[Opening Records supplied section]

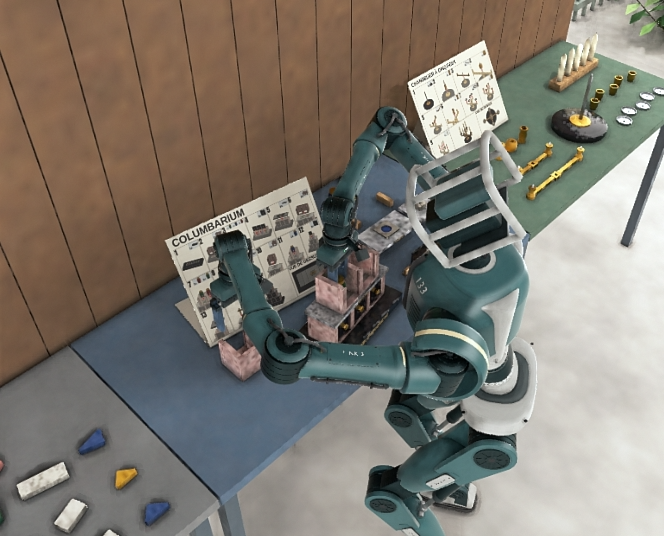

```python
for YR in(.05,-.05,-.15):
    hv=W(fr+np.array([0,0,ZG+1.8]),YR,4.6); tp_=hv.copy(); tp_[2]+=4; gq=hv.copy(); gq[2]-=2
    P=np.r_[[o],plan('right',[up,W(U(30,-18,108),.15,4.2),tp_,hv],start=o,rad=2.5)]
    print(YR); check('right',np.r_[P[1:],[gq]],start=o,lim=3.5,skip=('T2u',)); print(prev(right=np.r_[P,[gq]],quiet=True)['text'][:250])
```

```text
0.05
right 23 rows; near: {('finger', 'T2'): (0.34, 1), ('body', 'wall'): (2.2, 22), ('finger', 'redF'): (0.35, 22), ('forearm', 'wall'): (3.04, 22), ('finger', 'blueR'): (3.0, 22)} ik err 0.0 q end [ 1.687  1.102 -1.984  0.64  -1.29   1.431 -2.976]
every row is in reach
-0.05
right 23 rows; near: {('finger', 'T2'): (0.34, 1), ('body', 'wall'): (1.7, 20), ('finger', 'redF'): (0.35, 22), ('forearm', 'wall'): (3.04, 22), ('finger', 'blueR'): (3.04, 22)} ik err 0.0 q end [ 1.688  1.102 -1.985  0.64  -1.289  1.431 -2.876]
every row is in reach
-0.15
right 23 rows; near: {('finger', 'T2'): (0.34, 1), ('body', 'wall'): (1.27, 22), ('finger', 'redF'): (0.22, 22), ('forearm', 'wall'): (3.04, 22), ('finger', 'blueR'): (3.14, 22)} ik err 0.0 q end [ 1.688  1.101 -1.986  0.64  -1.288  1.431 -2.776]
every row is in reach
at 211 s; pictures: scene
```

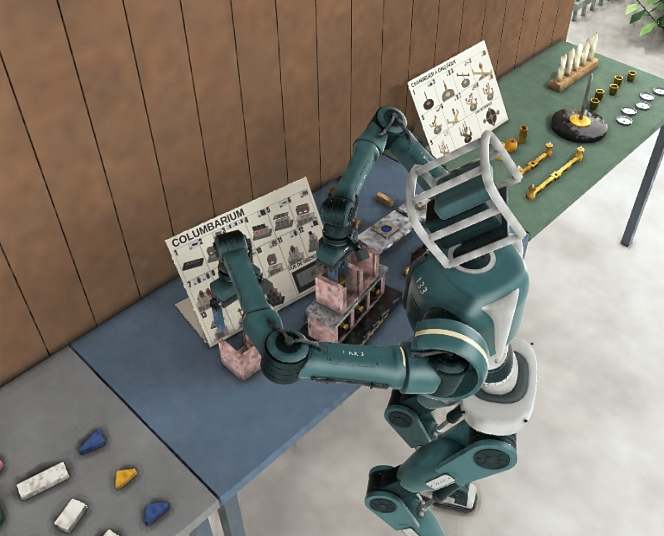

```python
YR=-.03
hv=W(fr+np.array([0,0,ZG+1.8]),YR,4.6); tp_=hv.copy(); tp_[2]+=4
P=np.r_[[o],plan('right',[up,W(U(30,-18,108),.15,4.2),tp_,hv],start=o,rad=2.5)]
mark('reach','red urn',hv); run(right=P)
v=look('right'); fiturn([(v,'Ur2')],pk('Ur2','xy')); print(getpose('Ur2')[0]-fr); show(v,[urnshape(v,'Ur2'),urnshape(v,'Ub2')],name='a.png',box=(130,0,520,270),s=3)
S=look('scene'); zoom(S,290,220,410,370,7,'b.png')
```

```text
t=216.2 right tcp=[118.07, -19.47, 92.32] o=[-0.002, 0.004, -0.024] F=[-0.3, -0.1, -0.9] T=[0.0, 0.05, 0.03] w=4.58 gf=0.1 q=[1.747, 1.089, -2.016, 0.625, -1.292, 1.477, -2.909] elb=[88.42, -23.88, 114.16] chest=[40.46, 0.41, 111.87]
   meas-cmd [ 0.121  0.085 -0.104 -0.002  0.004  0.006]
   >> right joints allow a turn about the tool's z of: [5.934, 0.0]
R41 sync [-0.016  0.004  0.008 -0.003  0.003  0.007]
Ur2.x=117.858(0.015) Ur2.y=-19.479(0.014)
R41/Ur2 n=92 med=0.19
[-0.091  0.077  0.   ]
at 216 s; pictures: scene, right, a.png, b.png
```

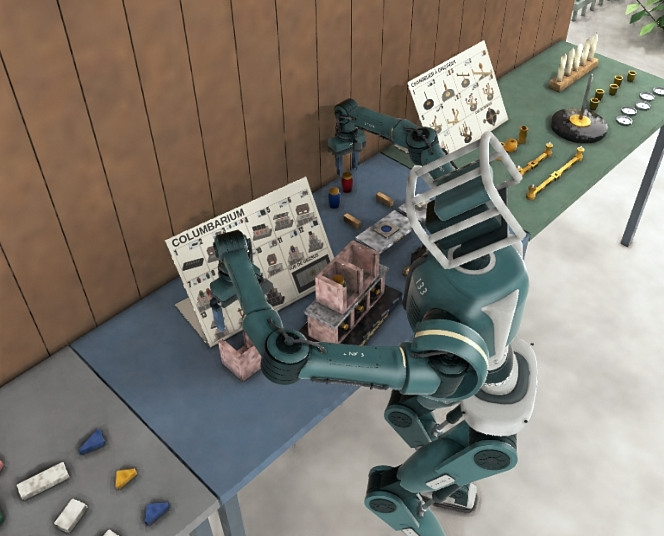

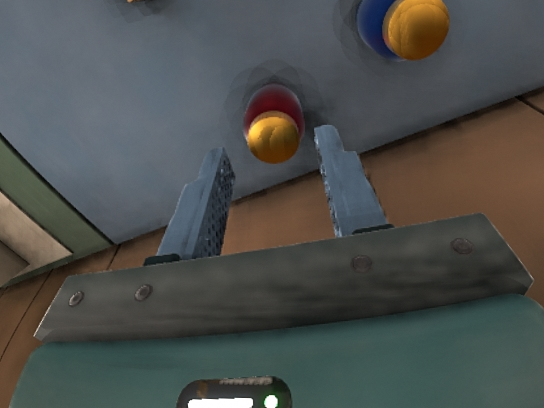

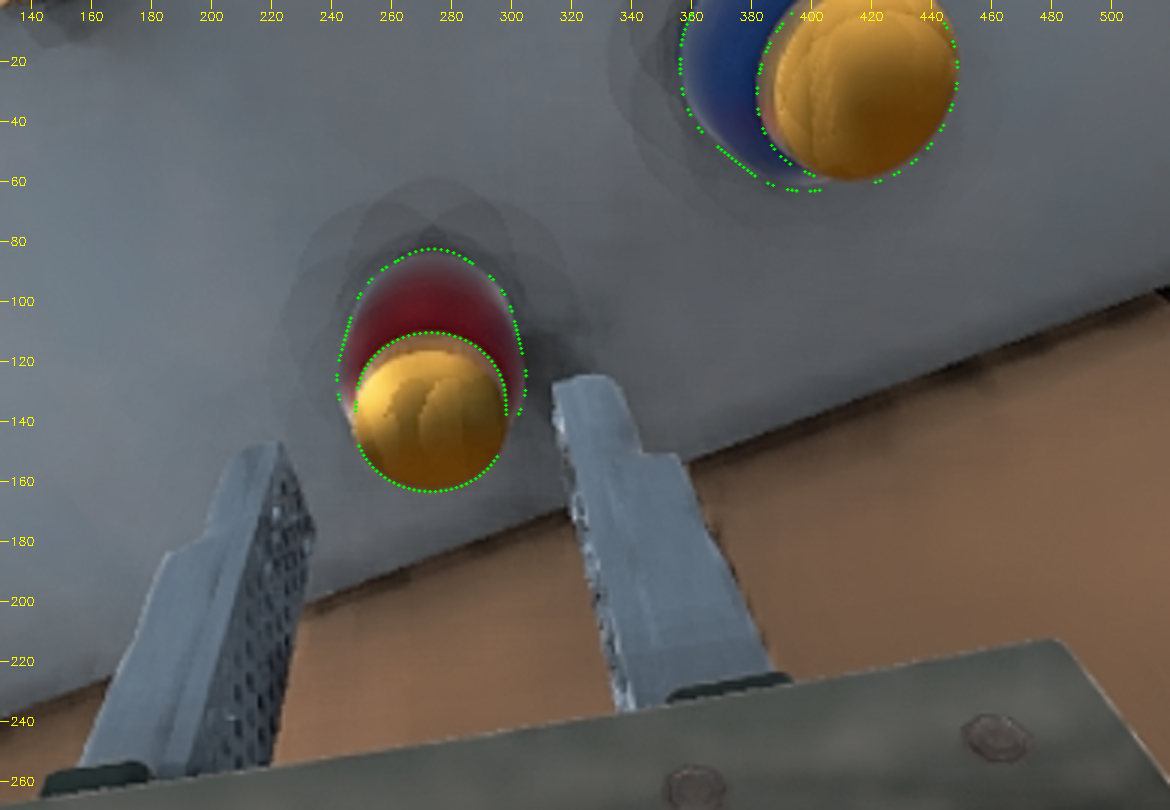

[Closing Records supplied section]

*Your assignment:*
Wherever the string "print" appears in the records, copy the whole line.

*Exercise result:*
    print(YR); check('right',np.r_[P[1:],[gq]],start=o,lim=3.5,skip=('T2u',)); print(prev(right=np.r_[P,[gq]],quiet=True)['text'][:250])
v=look('right'); fiturn([(v,'Ur2')],pk('Ur2','xy')); print(getpose('Ur2')[0]-fr); show(v,[urnshape(v,'Ur2'),urnshape(v,'Ub2')],name='a.png',box=(130,0,520,270),s=3)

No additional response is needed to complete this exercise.